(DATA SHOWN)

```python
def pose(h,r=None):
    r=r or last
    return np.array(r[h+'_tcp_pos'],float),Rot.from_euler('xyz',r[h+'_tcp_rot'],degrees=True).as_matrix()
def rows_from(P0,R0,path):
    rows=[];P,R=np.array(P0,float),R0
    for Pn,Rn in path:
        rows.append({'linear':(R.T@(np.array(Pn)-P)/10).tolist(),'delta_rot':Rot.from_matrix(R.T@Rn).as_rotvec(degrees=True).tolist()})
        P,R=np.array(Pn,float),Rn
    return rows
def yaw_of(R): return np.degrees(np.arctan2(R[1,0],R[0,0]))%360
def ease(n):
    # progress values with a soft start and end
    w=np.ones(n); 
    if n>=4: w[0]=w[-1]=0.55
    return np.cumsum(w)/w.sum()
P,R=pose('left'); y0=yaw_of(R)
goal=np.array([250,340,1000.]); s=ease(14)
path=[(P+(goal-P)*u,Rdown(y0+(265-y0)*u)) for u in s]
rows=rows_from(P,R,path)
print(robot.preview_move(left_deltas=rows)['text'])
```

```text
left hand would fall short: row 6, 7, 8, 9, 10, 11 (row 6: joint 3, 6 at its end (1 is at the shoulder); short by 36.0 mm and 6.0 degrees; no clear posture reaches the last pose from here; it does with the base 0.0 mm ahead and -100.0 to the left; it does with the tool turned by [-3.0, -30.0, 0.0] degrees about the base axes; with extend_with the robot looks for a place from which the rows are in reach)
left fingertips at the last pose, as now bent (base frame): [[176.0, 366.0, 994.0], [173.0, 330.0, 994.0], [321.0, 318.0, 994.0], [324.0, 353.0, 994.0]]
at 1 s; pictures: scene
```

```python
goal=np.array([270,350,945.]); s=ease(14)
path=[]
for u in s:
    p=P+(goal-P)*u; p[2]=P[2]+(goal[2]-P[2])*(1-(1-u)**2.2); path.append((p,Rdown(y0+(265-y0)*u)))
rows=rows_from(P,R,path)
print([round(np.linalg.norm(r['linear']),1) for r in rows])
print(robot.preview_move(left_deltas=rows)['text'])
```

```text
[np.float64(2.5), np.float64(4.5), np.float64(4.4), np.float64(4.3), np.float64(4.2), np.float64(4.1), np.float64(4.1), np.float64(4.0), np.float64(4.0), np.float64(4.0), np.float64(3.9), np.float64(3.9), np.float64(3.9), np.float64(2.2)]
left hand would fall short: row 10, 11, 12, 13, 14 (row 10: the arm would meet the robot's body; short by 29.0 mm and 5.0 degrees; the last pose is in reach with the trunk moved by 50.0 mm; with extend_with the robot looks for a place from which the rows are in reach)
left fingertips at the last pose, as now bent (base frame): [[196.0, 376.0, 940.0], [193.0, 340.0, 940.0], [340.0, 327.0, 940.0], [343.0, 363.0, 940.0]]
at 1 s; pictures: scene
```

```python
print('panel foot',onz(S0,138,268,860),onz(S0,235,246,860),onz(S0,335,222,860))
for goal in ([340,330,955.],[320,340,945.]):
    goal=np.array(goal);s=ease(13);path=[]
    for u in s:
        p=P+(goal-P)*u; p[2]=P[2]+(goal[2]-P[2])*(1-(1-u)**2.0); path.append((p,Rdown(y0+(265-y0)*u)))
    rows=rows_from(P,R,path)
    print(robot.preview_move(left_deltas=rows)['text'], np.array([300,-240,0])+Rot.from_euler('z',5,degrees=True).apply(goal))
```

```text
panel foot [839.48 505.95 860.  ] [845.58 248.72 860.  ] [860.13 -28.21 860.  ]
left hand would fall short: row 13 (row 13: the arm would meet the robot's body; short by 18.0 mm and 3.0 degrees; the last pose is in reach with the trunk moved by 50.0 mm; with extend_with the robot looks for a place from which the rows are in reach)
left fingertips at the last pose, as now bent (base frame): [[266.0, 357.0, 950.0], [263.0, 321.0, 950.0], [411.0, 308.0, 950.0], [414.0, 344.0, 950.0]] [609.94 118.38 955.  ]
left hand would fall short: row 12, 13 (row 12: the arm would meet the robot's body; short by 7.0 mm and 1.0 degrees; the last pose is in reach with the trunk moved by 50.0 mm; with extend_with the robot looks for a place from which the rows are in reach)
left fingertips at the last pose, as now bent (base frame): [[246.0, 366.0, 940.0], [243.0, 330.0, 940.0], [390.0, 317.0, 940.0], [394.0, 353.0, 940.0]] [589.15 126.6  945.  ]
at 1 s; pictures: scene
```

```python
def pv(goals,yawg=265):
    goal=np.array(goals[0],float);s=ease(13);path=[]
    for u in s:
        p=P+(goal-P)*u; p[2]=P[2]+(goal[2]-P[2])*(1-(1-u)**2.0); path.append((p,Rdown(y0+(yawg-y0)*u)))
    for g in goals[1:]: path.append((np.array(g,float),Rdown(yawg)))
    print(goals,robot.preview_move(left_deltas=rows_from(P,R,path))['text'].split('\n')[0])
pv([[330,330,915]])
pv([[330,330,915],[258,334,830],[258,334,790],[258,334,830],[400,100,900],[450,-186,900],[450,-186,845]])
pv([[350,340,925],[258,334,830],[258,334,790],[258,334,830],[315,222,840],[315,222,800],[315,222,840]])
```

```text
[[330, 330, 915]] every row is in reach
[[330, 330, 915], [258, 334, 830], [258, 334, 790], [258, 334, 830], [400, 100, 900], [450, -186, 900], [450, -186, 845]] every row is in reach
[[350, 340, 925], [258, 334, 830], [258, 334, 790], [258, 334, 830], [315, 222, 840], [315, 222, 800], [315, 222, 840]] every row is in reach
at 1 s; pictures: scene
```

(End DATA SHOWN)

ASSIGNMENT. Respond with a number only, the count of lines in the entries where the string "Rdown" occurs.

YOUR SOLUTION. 5